Em dezembro de 2013, o próprio Banco Central (BC) tentou mensurar o peso dos megaeventos esportivos sobre os preços. Num estudo publicado junto ao Relatório Trimestral de Inflação (RTI), a autoridade monetária estimou que a Copa do Mundo de 2014 e os Jogos Olímpicos de 2016 vão adicionar dois pontos porcentuais à inflação acumulada entre 2007 (quando o Brasil foi confirmado como país-sede da Copa) e 2017. Ainda de acordo com o estudo, o efeito máximo para a inflação ocorreria em 2015, ano seguinte à realização do Mundial.
"Se o BC tem estudos sobre qual pode ser o impacto, é para tentar reduzir a incerteza", avalia Serrano. Para Combat, contudo, o BC tenta apenas sinalizar ao mercado que está atento. "O BC está adotando uma política de forward guidance (sinalização de próximos passos)", afirma.
Devolução
A pressão sobre os preços de serviços durante o Mundial é incontestável para os analistas. Mas o impacto, segundo eles, será limitado em termos anuais, já que nos meses posteriores ao evento haverá devolução das altas. André Braz, da FGV, ressalta que o Brasil receberá muitos turistas de fora do País. Quando isso passar, a concorrência se encarregará de promover os ajustes para baixo. "Não acho que vá haver efeito permanente", diz.

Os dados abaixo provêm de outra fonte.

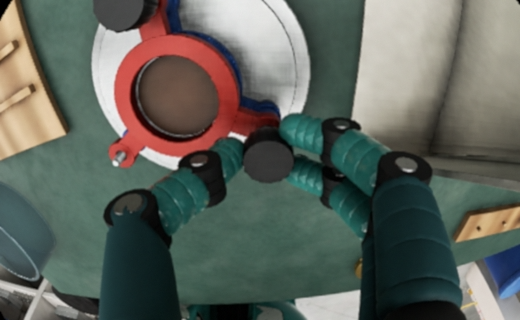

Há chances, porém, de o retorno ao patamar anterior não se realizar integralmente, já que empresários podem aproveitar o ensejo e recompor alguma margem de lucro perdida nos últimos tempos. "Mas esta inflação residual deve ser pequena", opina Étori Sanchez, da LCA. "Quando a demanda adicional sair, será preciso trazer os preços de volta, porque nada aconteceu em termos de renda ou poder aquisitivo para que a curva seja deslocada eternamente."
Os analistas tampouco apostam que a inflação "extra" provocada pela Copa será suficiente para romper o teto da meta perseguida pelo BC, que é de 6,5%. "Acho pouco provável que ultrapasse, pois o BC está prolongando o ciclo de aperto monetário", diz Combat, da Concórdia. "Isso tem reflexo em termos de desaceleração de demanda."
Serrano acrescenta que, a não ser que fatores secundários entrem em jogo, como uma escassez na oferta de alimentos, dificilmente o teto da meta será ultrapassado, mesmo nos meses de maior pressão por conta da Copa. "Esperamos uma aceleração da inflação no terceiro trimestre, chegando a 6,4% (em 12 meses), mas será devido à base mais baixa", afirma, lembrando que o IPCA de julho de 2013 foi de apenas 0,03%, influenciado pela queda nas tarifas de ônibus urbanos. A partir de setembro deste ano, a descompressão fará com que o IPCA encerre o ano em 6%, nas projeções do economista.
O professor de Economia do Instituto Brasileiro de Mercado de Capitais (Ibmec) Reginaldo Nogueira pondera que os preços já estão fortemente pressionados por fatores como o câmbio e as eleições gerais, que ocorrem em outubro. "Como temos uma inflação próxima do teto da meta, qualquer choque para cima pode estourar os 6,5%. O fato é que a inflação em 2014 é um problema para o governo, e a Copa não ajuda em nada, só atrapalha."